A sottoscrivere l'intesa anche l'assessore regionale alle Attivita' produttive, Marco Venturi, e gli enti interessati, tra cui il Comune di Termini Imerese, la Provincia di Palermo, il Consorzio Asi, l'Anas, l'Autorita' portuale di Palermo, Rete Ferroviaria Italiana, Societa' Interporti Siciliana, Consorzio Imera Sviluppo 2010, Sosvima Spa. L'accordo prevede investimenti da parte della Regione per 150 milioni di euro da destinare alla riqualificazione del polo industriale di Termini attraverso progetti relativa al completamento del porto, la realizzazione dell'interporto, la definizione dell'impianto di distribuzione del gas metano nell'agglomerato industriale di Termini, opere di urbanizzazione primaria e l'installazione di fibre ottiche.

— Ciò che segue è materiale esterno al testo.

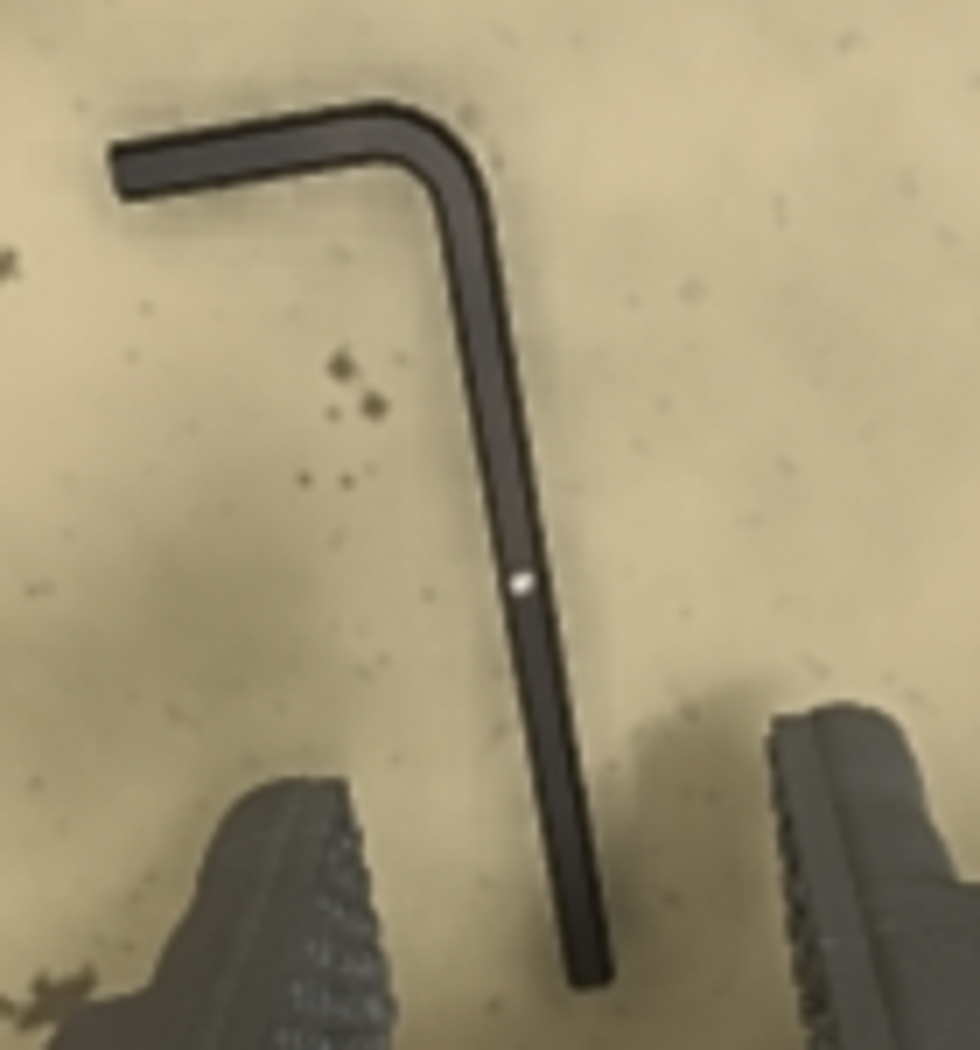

Prevista anche l'istituzione di una Unita' di coordinamento per la verifica e l'attuazione delle strategie di rilancio, formata dall'assessore Venturi, da un dirigente generale del dipartimento regionale Attivita' produttive, dall'assessore all'Economia, Gaetano Armao, da un rappresentate del Comune di Termini Imerese e dal sindaco, Toto' Burrafato.

Il Comitato congiunto per l'attuazione, invece, stabilira' il programma e il calendario dei lavori e, ogni sei mesi, elaborera' una relazione tecnica mentre, la vigilanza sull'attuazione dell'accordo, spettera' all'assessore alle Attivita' produttive, con l'ausilio dell'Unita' di coordinamento.